Air pollution impacts the quality of life of all organisms. Here, we describe the use of microalgae biotechnology for the treatment of biogas (simultaneous removal of carbon dioxide and hydrogen sulfide) and the production of biomethane through semi-industrial open high-rate algal ponds and subsequent analysis of treatment efficiency, pH, dissolved oxygen, and microalgae growth.

Abstract

In recent years, a number of technologies have emerged to purify biogas into biomethane. This purification entails a reduction in the concentration of polluting gases such as carbon dioxide and hydrogen sulfide to increase the content of methane. In this study, we used a microalgal cultivation technology to treat and purify biogas produced from organic waste from the swine industry to obtain ready-to-use biomethane. For cultivation and purification, two 22.2 m3 open-pond photobioreactors coupled with an absorption-desorption column system were set up in San Juan de los Lagos, Mexico. Several recirculation liquid/biogas ratios (L/G) were tested to obtain the highest removal efficiencies; other parameters, such as pH, dissolved oxygen (DO), temperature, and biomass growth, were measured. The most efficient L/Gs were 1.6 and 2.5, resulting in a treated biogas effluent with a composition of 6.8%vol and 6.6%vol in CO2, respectively, and removal efficiencies for H2S up to 98.9%, as well as maintaining O2 contamination values of less than 2%vol. We found that pH greatly determines CO2 removal, more so than L/G, during cultivation because of its participation in the photosynthetic process of microalgae and its ability to vary pH when solubilized due to its acidic nature. DO, and temperature oscillated as expected from the light-dark natural cycles of photosynthesis and the time of day, respectively.

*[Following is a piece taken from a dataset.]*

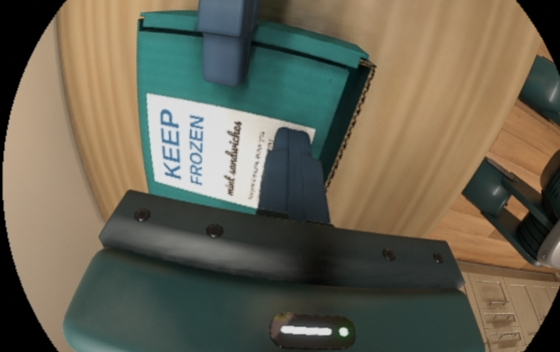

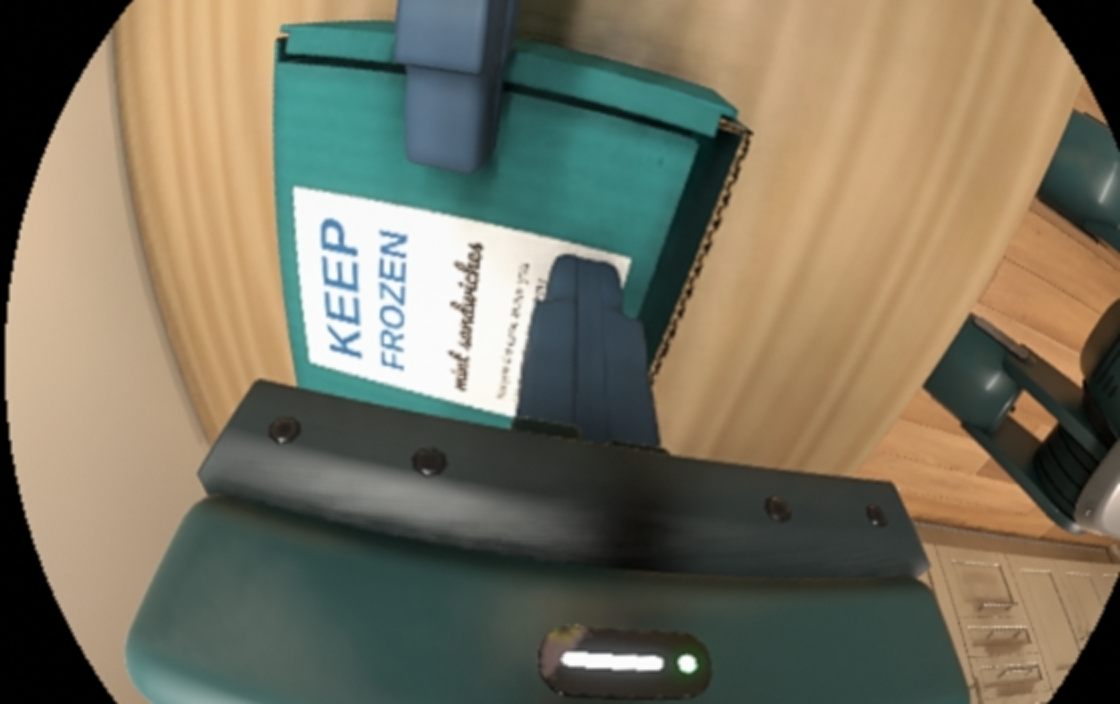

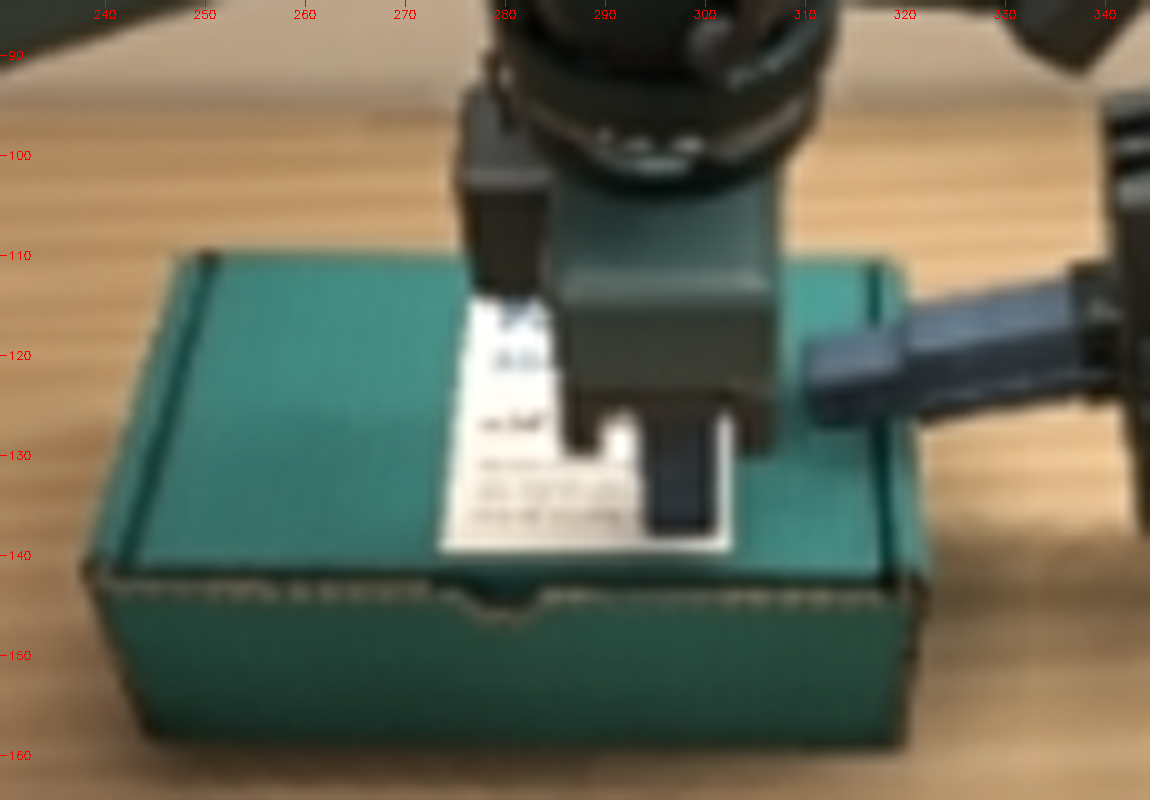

Biomass growth varied with CO2 and nutrient feeding as well as reactor harvesting; however, the trend remained primed for growth.

Introduction

In recent years, several technologies have emerged to purify biogas to biomethane, promoting its use as non-fossil fuel, therefore mitigating undesairable methane emissions1. Air pollution is a problem that affects most of the world's population, particularly in urbanized areas; ultimately, around 92% of the world's population breathe polluted air2. In Latin America, the air pollution rates are mostly created by the use of fuels, whereby in 2014, 48% of the air pollution was brought on by the electricity and heat production sector3.

In the last decade, more and more studies on the relationship between pollutants in the air and the increase in mortality rates have been proposed, arguing that there is a strong correlation between both datasets, particularly in children populations.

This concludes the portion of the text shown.